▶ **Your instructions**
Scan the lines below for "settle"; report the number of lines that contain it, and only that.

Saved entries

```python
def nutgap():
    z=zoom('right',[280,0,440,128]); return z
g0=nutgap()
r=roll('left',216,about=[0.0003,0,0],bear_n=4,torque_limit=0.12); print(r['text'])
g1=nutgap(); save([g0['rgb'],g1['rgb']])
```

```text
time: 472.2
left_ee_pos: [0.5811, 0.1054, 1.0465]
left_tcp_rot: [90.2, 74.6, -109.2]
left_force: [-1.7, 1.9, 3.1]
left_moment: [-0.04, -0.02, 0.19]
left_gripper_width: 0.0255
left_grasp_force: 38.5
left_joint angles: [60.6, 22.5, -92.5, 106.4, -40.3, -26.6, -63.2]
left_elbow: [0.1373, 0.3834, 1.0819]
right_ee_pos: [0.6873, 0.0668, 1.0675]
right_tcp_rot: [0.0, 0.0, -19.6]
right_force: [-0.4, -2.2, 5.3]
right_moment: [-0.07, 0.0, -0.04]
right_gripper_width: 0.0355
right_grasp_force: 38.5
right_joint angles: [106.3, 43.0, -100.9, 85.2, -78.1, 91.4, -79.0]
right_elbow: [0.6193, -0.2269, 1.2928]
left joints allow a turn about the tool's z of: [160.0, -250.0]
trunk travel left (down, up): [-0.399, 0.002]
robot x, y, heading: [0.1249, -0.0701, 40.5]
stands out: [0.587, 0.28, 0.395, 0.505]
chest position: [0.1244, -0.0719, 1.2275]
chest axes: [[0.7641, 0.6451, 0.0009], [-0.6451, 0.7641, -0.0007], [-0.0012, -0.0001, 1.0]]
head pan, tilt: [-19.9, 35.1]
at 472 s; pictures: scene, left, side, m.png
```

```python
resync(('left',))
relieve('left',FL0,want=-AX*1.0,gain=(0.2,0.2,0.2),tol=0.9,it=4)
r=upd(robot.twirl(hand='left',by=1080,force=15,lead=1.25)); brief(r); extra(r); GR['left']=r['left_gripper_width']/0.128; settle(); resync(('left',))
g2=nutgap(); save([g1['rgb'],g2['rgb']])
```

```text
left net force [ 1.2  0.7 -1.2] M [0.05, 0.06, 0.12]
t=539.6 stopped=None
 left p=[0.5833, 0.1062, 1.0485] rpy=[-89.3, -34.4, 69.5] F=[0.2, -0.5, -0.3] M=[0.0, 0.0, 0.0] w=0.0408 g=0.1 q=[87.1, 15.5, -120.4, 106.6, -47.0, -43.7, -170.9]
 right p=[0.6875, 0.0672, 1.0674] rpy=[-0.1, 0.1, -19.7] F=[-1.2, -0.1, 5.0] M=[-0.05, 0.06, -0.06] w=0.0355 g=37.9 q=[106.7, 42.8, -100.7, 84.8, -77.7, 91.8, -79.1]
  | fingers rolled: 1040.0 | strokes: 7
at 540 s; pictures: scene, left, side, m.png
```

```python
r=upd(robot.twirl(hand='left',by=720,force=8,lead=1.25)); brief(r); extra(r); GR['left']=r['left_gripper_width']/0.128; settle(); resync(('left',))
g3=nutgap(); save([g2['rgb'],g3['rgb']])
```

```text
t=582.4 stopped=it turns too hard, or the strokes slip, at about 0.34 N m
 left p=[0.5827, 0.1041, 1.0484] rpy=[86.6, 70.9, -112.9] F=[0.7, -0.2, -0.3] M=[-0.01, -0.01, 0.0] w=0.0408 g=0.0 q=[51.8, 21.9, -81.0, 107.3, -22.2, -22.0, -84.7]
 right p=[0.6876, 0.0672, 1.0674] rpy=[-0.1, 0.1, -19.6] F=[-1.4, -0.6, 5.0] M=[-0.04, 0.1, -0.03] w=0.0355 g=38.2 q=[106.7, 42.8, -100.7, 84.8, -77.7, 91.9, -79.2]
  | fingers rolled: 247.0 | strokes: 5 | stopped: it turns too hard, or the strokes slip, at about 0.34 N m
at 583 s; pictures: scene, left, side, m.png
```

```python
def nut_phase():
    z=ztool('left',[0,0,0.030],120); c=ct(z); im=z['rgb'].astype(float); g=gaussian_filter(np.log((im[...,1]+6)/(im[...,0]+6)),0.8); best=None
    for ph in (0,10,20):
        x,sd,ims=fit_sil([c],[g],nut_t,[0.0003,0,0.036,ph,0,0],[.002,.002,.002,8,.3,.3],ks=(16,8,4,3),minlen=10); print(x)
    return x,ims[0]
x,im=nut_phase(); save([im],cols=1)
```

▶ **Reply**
2